Por Cleber Lourenço
A oposição anunciou nesta terça-feira (8) a suspensão da obstrução total das comissões e do plenário. O gesto foi formalizado em nota oficial assinada pelo deputado Luciano Zucco (PL-RS), líder da bancada, que afirma ser “um gesto político às lideranças partidárias da Casa, com o objetivo de viabilizar o apoio necessário para a aprovação do regime de urgência do Projeto de Lei da Anistia”.
O texto também classifica o tema como “urgente e essencial para garantir segurança jurídica, respeito às liberdades individuais, à Constituição Federal e à democracia”. Segundo a liderança, a oposição seguirá “firme na defesa dos direitos dos cidadãos, do devido processo legal e do Estado Democrático de Direito”.

Luciano Zucco (PL-RS)
Nos bastidores, a decisão é vista como tentativa de conter o desgaste crescente com o presidente da Câmara, Hugo Motta (Republicanos-PB). Nas últimas semanas, o deputado vinha sendo pressionado por apoiadores de Jair Bolsonaro a pautar a urgência da anistia. Motta manteve postura discreta, não se comprometeu com o avanço da proposta e tampouco se afastou da articulação. Ainda assim, passou a ser alvo de ataques em grupos bolsonaristas, o que acendeu alertas sobre um possível isolamento da pauta.
A leitura entre parlamentares é que a suspensão da obstrução também buscou sinalizar recuo antes que o impasse com Motta se transformasse em crise política. O gesto, no entanto, chegou tarde: a obstrução não surtiu nenhum efeito prático, e durante sua vigência o governo não teve dificuldades para aprovar matérias nem sofreu obstruções relevantes. “Foi apenas simbólica”, resumiu um aliado do governo.
Proposta da anistia
Parlamentares do PL reconhecem que a proposta de anistia não tem força para avançar e que seu valor político, neste momento, está mais relacionado à mobilização digital da base bolsonarista. Um influente deputado da oposição teria afirmado a colegas que o tema “é mais para gerar like e engajamento do que por convicção de que vai passar”.

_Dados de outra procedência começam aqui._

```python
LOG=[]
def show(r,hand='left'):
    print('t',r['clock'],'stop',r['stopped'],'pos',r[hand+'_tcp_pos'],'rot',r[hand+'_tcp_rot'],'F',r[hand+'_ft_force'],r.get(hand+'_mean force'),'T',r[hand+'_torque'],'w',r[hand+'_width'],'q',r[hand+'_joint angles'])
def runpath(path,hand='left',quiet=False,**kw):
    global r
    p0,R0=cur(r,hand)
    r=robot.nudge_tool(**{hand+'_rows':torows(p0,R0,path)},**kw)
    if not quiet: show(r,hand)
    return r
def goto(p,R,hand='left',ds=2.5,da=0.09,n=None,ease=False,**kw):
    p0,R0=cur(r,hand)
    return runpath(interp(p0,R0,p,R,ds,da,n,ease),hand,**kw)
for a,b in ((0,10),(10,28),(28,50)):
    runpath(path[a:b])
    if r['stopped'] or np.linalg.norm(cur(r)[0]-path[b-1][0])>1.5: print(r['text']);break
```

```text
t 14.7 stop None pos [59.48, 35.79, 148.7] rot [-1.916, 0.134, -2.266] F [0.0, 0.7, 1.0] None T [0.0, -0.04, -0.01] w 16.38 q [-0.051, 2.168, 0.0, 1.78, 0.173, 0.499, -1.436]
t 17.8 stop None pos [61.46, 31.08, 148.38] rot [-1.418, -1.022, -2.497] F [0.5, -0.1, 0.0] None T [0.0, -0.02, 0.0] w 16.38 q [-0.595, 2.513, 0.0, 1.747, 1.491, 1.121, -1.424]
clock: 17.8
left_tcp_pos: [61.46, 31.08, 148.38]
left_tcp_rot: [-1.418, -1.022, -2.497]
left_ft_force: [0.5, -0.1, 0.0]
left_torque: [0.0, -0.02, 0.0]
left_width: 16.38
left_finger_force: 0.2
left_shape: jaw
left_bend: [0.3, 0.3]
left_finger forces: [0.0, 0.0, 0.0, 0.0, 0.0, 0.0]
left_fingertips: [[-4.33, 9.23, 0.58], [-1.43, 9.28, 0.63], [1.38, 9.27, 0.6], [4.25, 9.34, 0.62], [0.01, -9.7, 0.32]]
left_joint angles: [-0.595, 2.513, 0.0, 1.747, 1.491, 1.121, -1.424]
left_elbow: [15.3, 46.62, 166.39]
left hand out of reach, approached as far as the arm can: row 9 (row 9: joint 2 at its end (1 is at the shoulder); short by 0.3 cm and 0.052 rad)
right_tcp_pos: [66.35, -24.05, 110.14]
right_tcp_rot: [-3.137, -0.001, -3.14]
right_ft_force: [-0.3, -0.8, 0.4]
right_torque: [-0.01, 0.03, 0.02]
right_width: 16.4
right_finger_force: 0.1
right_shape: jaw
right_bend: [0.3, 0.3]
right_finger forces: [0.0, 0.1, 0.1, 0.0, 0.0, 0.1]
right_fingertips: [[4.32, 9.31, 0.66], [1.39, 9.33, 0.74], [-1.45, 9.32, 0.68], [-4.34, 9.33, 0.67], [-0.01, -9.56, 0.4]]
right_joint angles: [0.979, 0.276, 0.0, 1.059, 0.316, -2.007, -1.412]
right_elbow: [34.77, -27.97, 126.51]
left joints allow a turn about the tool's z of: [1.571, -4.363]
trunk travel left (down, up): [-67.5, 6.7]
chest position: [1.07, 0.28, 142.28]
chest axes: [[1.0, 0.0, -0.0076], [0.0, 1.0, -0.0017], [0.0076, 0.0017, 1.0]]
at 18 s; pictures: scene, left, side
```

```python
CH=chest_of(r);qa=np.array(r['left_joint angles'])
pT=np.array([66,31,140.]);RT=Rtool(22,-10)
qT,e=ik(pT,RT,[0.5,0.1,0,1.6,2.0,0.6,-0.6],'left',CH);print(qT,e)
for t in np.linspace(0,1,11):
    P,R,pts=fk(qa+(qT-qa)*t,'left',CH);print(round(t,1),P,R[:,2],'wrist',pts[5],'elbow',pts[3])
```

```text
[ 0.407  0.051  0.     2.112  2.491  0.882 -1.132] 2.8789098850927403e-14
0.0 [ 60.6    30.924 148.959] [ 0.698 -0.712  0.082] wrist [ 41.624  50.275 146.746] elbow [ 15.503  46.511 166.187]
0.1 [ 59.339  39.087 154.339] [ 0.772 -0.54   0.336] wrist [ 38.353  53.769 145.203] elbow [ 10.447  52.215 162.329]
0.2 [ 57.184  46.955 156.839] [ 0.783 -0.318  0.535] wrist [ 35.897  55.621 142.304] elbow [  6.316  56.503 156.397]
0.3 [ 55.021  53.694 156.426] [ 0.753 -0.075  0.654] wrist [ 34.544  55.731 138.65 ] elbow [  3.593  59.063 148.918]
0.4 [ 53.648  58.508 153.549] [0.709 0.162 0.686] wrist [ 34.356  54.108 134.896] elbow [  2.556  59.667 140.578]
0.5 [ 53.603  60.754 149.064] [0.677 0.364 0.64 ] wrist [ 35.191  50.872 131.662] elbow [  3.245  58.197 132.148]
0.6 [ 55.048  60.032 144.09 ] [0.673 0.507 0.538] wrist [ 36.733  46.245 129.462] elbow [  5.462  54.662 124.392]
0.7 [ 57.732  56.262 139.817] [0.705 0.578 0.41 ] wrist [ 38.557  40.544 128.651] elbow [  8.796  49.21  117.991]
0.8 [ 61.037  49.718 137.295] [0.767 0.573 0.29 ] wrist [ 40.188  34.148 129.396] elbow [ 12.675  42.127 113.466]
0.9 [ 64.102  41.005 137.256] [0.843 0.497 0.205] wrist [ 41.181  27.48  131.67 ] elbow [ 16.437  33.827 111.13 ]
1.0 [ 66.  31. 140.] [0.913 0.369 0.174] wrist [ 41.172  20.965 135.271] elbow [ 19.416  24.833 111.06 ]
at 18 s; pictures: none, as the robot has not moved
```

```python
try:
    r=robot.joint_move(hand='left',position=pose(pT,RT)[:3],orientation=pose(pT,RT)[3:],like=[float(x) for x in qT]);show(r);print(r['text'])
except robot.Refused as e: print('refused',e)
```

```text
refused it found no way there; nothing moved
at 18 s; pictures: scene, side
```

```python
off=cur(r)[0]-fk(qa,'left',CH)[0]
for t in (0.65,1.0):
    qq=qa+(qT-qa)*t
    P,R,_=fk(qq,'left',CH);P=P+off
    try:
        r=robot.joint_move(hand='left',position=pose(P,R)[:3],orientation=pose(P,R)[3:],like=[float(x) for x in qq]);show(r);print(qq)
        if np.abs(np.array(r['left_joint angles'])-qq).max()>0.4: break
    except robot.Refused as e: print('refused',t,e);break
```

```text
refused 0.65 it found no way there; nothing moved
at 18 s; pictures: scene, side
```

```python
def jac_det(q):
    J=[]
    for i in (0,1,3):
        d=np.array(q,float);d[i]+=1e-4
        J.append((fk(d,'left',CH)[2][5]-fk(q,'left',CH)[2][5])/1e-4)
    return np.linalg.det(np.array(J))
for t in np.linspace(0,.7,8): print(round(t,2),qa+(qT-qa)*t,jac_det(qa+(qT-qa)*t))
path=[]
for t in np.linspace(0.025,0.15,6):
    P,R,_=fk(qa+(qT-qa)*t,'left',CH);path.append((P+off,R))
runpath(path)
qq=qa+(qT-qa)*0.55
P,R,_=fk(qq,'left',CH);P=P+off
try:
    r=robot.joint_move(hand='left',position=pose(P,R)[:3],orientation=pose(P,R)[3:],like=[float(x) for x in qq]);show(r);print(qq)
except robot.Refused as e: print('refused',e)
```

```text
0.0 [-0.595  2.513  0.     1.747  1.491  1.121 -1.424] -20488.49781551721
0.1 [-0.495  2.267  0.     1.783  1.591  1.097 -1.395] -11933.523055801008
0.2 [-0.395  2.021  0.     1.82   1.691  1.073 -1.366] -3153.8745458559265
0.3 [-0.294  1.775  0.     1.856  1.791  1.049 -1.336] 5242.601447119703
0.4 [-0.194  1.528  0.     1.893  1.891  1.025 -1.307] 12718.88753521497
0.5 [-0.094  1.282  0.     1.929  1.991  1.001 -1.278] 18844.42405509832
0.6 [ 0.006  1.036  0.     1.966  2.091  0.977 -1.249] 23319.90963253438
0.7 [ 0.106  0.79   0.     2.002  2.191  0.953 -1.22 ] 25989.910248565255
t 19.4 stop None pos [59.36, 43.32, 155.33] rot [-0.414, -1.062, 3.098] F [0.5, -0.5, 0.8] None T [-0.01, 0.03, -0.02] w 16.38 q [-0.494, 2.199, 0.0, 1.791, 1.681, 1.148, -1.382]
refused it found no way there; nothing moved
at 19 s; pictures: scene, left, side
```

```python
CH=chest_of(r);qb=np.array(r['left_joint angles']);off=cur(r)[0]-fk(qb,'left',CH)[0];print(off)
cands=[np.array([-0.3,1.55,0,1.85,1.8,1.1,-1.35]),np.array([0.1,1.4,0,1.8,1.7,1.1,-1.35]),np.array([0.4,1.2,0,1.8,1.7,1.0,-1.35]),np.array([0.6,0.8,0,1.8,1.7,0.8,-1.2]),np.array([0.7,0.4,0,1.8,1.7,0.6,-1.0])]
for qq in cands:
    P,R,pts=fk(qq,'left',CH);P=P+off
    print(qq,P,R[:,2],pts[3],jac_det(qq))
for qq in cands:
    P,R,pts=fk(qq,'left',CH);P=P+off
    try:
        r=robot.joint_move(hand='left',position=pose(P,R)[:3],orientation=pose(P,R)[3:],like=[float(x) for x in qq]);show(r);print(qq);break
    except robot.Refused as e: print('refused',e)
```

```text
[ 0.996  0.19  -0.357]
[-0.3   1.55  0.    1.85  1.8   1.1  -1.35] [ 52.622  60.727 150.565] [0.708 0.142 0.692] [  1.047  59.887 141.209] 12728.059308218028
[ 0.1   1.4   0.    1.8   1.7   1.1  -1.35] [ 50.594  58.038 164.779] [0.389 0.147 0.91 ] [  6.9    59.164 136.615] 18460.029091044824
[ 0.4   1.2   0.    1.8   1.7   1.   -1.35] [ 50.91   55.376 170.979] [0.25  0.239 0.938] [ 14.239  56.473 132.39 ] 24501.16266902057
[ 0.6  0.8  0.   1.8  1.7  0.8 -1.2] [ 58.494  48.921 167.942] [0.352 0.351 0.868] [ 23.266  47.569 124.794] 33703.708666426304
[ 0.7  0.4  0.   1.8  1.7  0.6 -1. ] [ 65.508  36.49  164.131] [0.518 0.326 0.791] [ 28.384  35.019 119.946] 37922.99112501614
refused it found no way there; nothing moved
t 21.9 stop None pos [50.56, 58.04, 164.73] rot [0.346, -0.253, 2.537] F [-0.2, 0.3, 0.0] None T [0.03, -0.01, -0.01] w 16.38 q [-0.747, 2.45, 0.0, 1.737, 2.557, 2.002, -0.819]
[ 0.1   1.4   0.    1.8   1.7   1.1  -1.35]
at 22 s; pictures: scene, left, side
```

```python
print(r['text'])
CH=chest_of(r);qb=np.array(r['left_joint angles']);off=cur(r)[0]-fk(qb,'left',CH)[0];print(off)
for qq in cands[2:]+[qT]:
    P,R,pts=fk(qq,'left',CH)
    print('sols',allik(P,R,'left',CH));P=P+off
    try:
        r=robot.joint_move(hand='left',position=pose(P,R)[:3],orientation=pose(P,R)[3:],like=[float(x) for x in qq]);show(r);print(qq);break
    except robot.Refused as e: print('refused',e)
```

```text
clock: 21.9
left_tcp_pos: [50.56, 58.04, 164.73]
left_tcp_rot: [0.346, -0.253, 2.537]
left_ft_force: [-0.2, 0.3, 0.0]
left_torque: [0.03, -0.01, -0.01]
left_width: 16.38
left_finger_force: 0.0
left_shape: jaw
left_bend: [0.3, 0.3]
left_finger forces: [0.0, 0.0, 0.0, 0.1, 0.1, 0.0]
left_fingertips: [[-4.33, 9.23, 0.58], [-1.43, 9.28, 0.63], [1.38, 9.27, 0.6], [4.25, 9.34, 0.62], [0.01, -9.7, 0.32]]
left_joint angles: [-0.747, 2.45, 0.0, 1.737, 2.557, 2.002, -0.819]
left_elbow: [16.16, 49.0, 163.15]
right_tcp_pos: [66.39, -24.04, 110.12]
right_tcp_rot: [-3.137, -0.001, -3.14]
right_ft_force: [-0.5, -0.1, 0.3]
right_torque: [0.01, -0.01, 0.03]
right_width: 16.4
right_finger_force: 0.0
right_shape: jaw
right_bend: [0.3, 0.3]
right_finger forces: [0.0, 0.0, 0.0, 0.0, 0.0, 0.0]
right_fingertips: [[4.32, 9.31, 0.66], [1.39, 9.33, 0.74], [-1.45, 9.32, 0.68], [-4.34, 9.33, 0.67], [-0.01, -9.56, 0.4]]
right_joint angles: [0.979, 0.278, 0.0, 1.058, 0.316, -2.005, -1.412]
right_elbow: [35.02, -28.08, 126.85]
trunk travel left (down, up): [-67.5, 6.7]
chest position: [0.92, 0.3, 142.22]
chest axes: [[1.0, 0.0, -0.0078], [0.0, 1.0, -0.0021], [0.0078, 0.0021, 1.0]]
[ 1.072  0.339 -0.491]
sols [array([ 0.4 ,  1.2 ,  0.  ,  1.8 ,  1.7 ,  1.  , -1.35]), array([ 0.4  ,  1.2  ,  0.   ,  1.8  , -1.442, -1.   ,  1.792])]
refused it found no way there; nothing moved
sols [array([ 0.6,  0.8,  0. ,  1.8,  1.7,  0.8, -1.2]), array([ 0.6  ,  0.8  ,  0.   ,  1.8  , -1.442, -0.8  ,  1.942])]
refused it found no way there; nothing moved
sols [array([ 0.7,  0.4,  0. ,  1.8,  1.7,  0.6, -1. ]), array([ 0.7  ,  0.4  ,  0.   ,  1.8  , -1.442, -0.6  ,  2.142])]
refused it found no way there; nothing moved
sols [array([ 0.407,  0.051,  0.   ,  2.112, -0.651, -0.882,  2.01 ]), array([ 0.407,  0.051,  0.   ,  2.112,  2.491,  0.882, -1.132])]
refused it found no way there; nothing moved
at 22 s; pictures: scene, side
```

A percepção é compartilhada por aliados do próprio Hugo Motta. Para esse grupo, a proposta da anistia serve hoje mais como bandeira de agitação do que como projeto legislativo viável. Integrantes da oposição admitem que, ao insistir nesse caminho, o campo bolsonarista pode estar enfraquecendo sua atuação no Congresso.
Há também a constatação de que o desgaste com a presidência da Câmara pode comprometer não só a anistia, mas outras propostas futuras. Como é Hugo Motta quem define a pauta da Casa, o receio é de que a insistência em confrontos públicos acabe dificultando ainda mais o espaço da oposição no processo legislativo.
A frustração com os rumos da pauta se soma à percepção de que o debate público vinha sendo mais favorável à oposição quando temas econômicos, como o preço dos alimentos e as falhas no Pix, dominavam o discurso. Parlamentares experientes do PL avaliam que a guinada para uma agenda mais ideológica, sem viabilidade concreta, desorganizou a estratégia e esvaziou o impacto político.
A bandeira da anistia e o legislativo
Outras iniciativas que vinham sendo planejadas, como o ato com familiares de presos pelos ataques de 8 de Janeiro, também devem perder fôlego. A sensação é de que a agenda foi esvaziada por completo e, mesmo entre seus defensores, já não há convicção sobre sua continuidade.
A expectativa interna é que o gesto de “boa vontade” ao suspender a obstrução ao menos viabilize a votação do regime de urgência. Mas mesmo esse objetivo parece improvável: parlamentares admitem que, se a urgência for pautada, a tendência é que seja rejeitada. A manobra, nesse caso, pode servir como saída para encerrar a discussão sem que a base bolsonarista tenha que reconhecer abertamente uma derrota.
A anistia segue como bandeira retórica, mas distante de se tornar realidade legislativa.